Fast in allen Beiträgen wird hervorgehoben, dass das Marxsche Werk nicht abgeschlossen, sondern ein »Work in progress« gewesen sei. Martin Bondeli fasst dies passend ins Bild einer »Baustelle«, an der heute weiterzuarbeiten, dabei aber auch manches abzutragen und zu ersetzen, manches zu restaurieren und an einigen Stellen auch anzubauen wäre. Weniger die Marxsche Theorie als vermeintlich in sich geschlossenes System, sondern sein unabgeschlossenes, sich ständig erweiterndes und Neues verarbeitendes Denken wird heute als vorbildlich angesehen. Über das Methodische hinaus wird Marx – freilich mit unterschiedlicher Gewichtung – auch als »Philosoph der Praxis« verstanden, für den die Theoriebildung zugleich integrales Moment der Veränderung der bestehenden Verhältnisse war. Michael Hirsch nennt beispielsweise den Kampf für die Reduktion der notwendigen Arbeitszeit, Martin Schraven die Forderung nach Überwindung des Privateigentums an Produktionsmitteln und Werner Seppmann die Aufklärung verdinglichter Bewusstseinsformen.

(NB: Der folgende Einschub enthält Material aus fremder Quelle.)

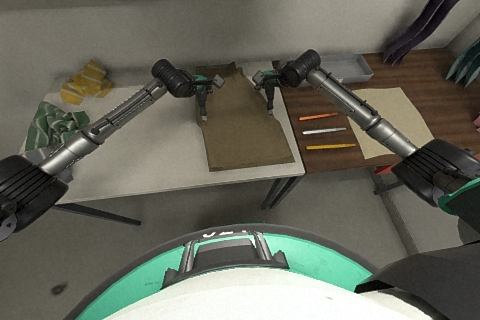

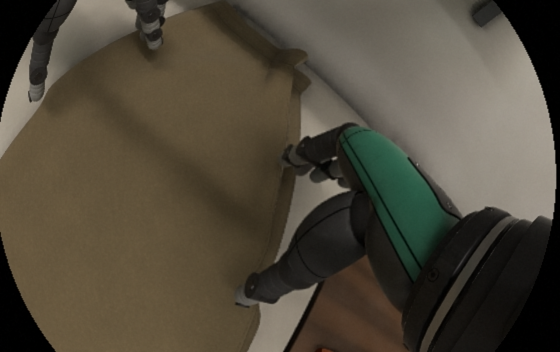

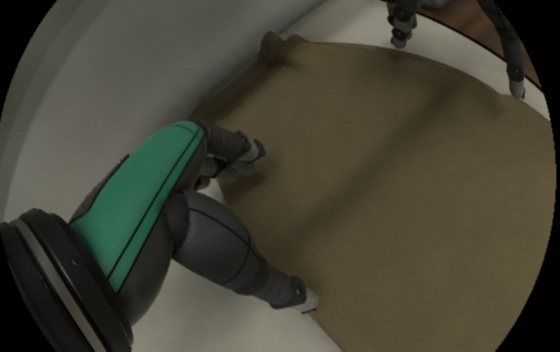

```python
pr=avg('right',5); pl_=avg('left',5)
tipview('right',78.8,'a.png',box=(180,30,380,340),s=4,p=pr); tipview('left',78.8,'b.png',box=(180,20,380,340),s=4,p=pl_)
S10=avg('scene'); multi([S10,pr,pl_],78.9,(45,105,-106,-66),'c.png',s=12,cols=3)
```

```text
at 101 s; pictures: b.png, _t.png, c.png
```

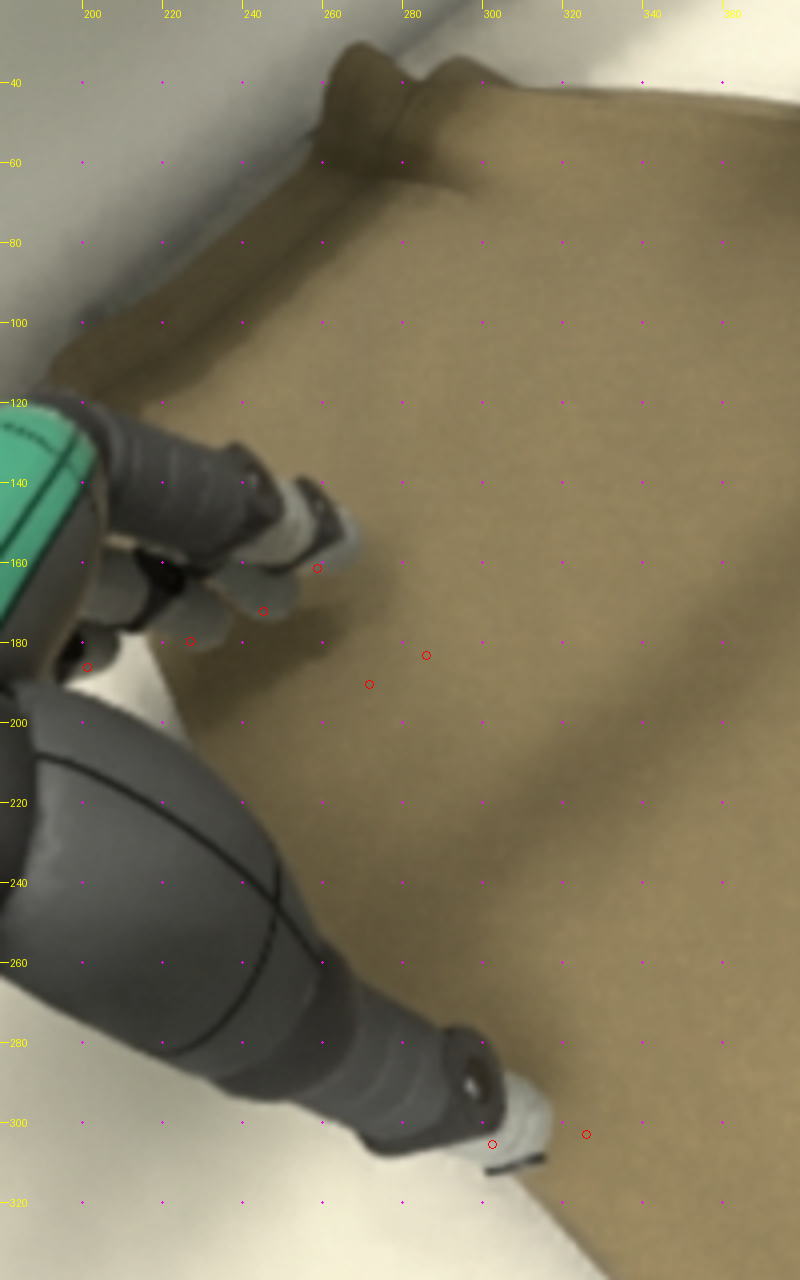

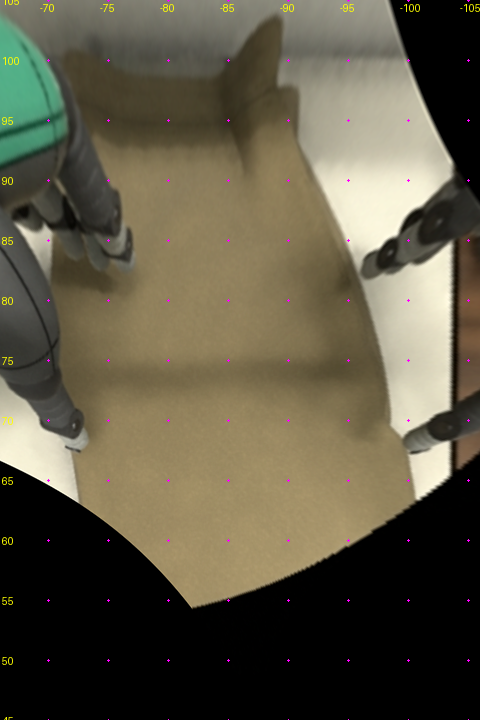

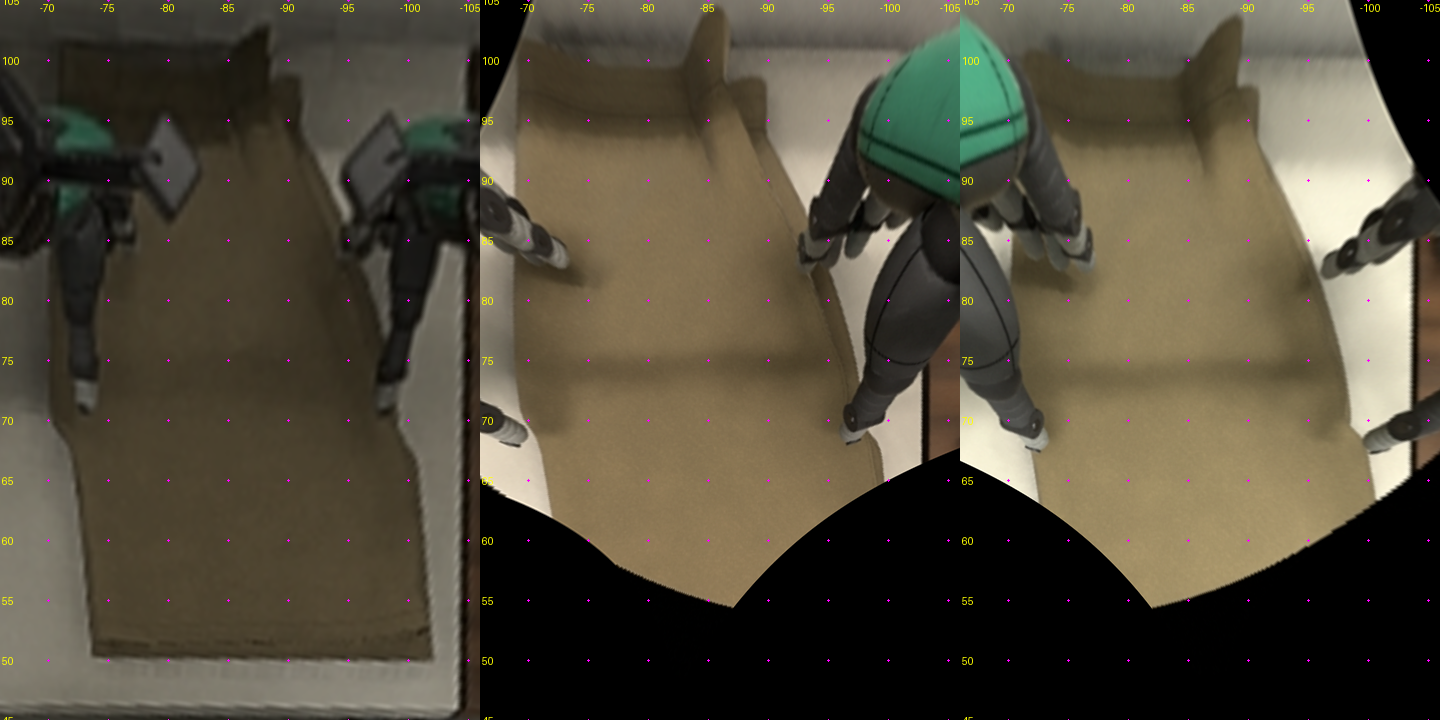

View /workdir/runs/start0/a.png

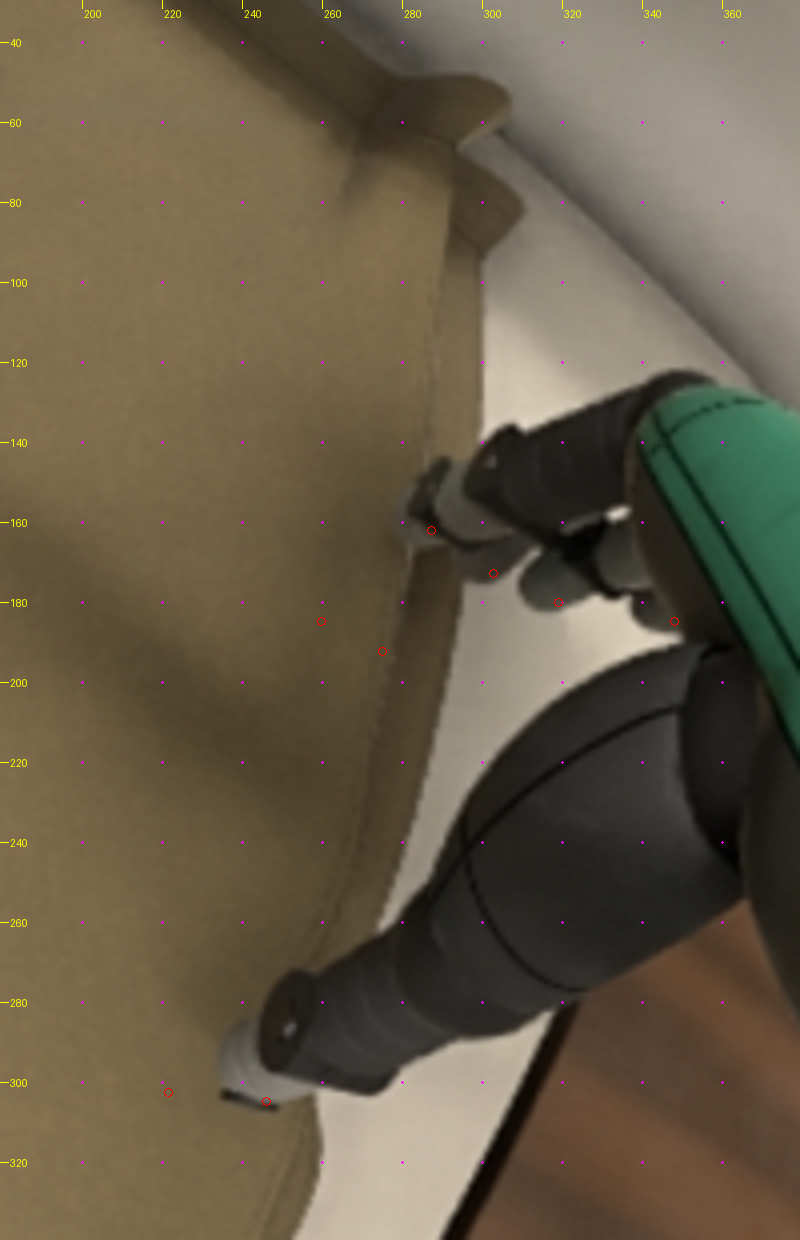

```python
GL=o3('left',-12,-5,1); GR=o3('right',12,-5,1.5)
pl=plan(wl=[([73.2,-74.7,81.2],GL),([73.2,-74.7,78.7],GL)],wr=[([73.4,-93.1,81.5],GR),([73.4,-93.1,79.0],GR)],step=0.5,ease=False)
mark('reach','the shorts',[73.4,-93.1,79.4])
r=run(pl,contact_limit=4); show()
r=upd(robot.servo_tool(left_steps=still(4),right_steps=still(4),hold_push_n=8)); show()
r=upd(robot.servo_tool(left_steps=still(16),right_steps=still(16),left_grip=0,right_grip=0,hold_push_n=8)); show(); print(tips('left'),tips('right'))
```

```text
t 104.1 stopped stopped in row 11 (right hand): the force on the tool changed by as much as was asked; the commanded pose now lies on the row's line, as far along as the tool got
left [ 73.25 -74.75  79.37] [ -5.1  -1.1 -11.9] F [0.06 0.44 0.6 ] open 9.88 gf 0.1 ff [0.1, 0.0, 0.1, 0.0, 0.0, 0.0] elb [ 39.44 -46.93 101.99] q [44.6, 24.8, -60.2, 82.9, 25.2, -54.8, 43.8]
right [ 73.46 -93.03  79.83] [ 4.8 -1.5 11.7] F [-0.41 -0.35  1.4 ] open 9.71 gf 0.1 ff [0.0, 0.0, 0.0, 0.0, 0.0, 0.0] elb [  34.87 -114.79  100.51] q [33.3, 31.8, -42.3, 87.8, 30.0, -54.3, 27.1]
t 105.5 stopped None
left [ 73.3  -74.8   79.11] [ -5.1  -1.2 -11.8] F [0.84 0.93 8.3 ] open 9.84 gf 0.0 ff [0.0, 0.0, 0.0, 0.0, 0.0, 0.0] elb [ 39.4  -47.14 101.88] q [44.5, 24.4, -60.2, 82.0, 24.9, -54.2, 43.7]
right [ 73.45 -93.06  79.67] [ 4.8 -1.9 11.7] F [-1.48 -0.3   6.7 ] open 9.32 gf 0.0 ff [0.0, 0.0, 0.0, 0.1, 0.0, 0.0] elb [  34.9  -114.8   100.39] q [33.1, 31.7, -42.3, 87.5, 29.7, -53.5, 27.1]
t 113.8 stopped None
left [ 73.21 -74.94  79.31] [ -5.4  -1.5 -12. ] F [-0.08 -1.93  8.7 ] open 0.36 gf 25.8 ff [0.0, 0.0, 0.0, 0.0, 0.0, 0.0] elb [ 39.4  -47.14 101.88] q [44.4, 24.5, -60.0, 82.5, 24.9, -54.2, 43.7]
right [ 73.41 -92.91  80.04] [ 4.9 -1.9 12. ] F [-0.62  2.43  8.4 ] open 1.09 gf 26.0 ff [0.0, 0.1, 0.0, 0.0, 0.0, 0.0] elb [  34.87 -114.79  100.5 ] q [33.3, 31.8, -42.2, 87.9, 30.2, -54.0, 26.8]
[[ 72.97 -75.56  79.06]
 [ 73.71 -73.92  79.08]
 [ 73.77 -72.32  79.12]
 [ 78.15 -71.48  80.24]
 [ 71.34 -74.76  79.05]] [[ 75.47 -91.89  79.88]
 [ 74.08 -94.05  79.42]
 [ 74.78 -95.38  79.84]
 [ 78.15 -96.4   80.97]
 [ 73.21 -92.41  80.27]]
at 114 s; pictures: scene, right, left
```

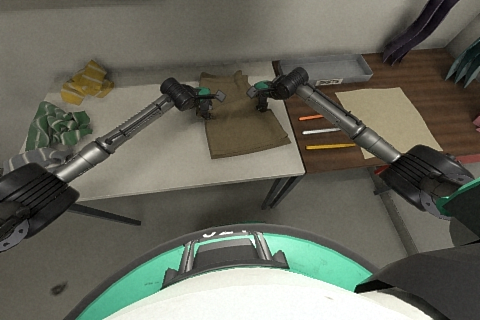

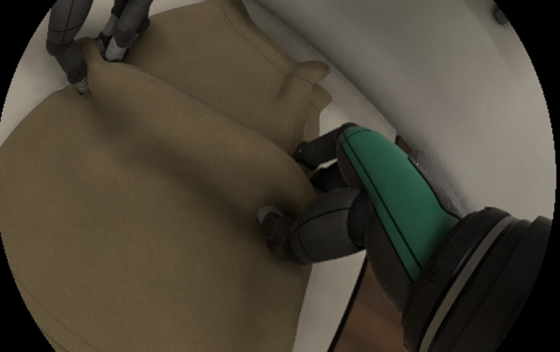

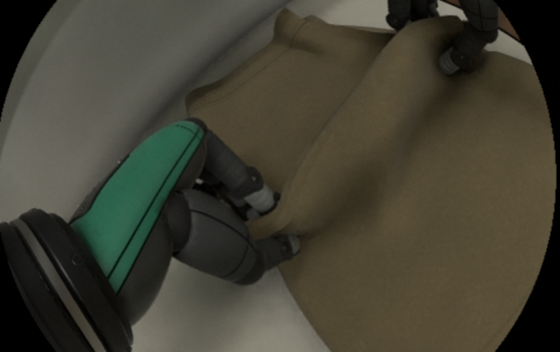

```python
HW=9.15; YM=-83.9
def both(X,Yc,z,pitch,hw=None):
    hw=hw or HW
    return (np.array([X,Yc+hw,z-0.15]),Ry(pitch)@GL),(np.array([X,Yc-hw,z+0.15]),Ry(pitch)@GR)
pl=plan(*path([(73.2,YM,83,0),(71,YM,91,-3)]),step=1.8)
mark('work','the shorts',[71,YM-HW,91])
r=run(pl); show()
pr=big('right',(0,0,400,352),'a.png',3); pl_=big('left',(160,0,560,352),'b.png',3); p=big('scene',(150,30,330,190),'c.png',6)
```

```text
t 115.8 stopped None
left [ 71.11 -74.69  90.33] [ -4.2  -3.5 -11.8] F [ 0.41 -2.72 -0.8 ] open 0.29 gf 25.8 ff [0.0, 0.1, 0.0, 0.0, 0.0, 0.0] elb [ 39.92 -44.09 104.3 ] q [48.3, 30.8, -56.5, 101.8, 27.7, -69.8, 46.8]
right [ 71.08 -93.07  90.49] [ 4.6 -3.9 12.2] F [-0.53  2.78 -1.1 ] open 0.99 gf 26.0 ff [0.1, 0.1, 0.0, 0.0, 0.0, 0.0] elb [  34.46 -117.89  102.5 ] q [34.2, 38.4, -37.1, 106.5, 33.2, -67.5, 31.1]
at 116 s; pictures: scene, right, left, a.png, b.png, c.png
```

Überraschende Einigkeit herrscht unter den Autoren auch hinsichtlich der »analytischen Kraft« des »Kapitals«, welche nicht nur die Produktivität, sondern vor allem die Destruktivität der kapitalistischen Produktionsweise begreiflich macht. War es lange Zeit üblich, seine »Kritik der politischen Ökonomie« mit dem Argument zu historisieren, Marx habe »nur« den Konkurrenzkapitalismus des 19. Jahrhunderts vor Augen gehabt, nicht aber die »soziale Marktwirtschaft« oder den »Monopolkapitalismus« des 20. Jahrhunderts, so sind diese Stimmen angesichts des globalen »Turbokapitalismus« offenbar verstummt. Dominik Finkelde zeigt die unmittelbare Fruchtbarkeit der Marxschen Kategorie des »Fetischcharakters der Ware« für die Analyse gegenwärtiger quasi-religiös aufgeladener Statussymbole, etwa aus dem Hause Apple. Elmar Altvater legt dar, dass allein die Einsicht in den »Doppelcharakter der Arbeit« ein rechtes Verständnis der kapitalistischen Dynamik der Naturzerstörung ermöglicht. Und Fritz Reheis führt aus, wie sich mit Hilfe des Kapitalbegriffs (als sich verwertender Wert) die parallel erfolgenden Vorgänge räumlicher Globalisierung und zeitlicher Beschleunigung ökonomischer und sozialer Prozesse verstehen und kritisieren lassen. »Allein ein Blick auf die real existierenden Formen des Kapitalismus zeigt«, fasst Konrad Paul Liessmann zusammen, »dass Marxens Werk mehr ist als ein Steinbruch – richtig gelesen, wäre es noch immer ein Sprengsatz«.